なんとワクワクする割り振りであろうか。そして、これに飽き足らず事件が起こるまでの間にとにかく饒舌にページを使いまくって顔に刻まれた表情や会場に立ち込めるにおいまでもが感じられるほどキャラと舞台を作り込んでいく。そして、丹精込めて作り上げた舞台と役者たちが出揃ったときに起こる事件の大波乱。これには呑まれてしまった。

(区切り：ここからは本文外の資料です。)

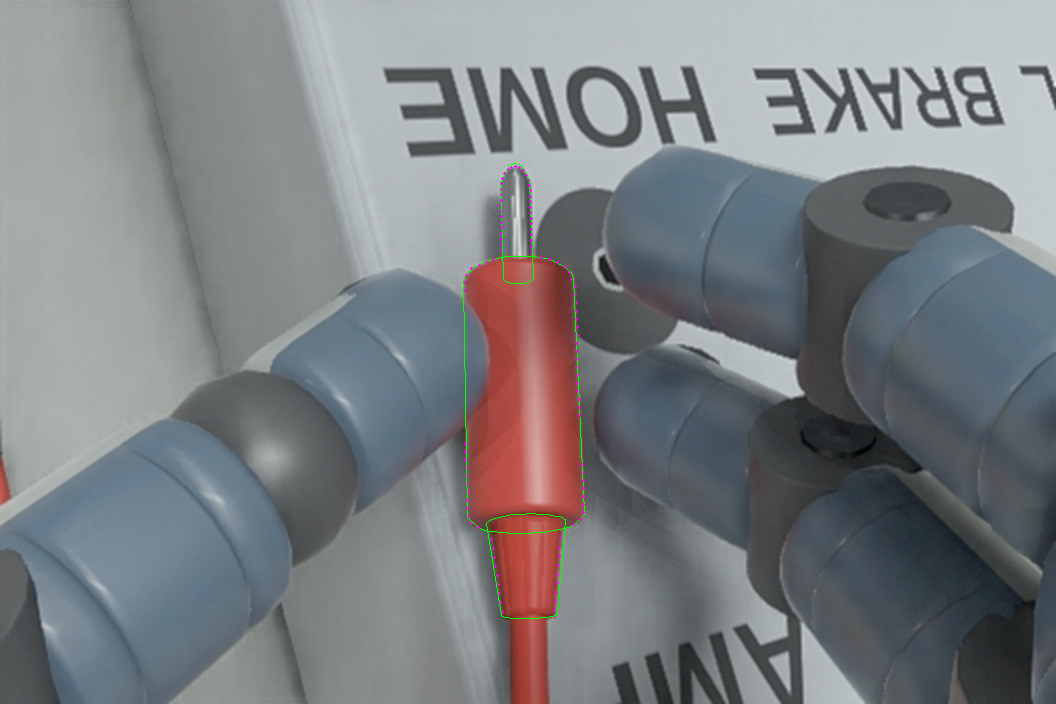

解説の太田忠司も触れていたが、これまでのクイーンは推理小説としての純度を上げるためにキャラの個性や情景描写を省いていた部分がある。しかし、今回はそこから一歩踏み出し、パズルの記号としての登場人物や舞台に留まらない華やかでドラマチックな物語を作る生きた世界を作り上げ、普遍的な小説としての完成度を増しているように思えた。

そして、先述の通り、その饒舌な語り口が推理小説としての論理を曇らせるようなことはない。むしろ高度に共生しているとさえ言える。

毎回読む度に新たな発見と新鮮な驚きを感じさせてくれる本家・国名シリーズ。新訳で読みやすく手に入りやすくなっている。そしてクイーン先生が「ええか?キャラはこうやって盛っていくんや!そして風景はこう!」って言ってるみたいな饒舌な語り口は物語を書く人ならば一度ぜひ読んでみてもらいたい。おススメです!

 

f:id:gesumori:20190317083904j:image

書影。早く次のシャム双生児の謎も読みたいんだけど次の新訳はXの悲劇らしい。

f:id:gesumori:20190317084126j:image

大観衆の前で起きる事件といえばパニック・イン・スタジアム。パニックになって逃げ惑う大観衆がマジで怖い。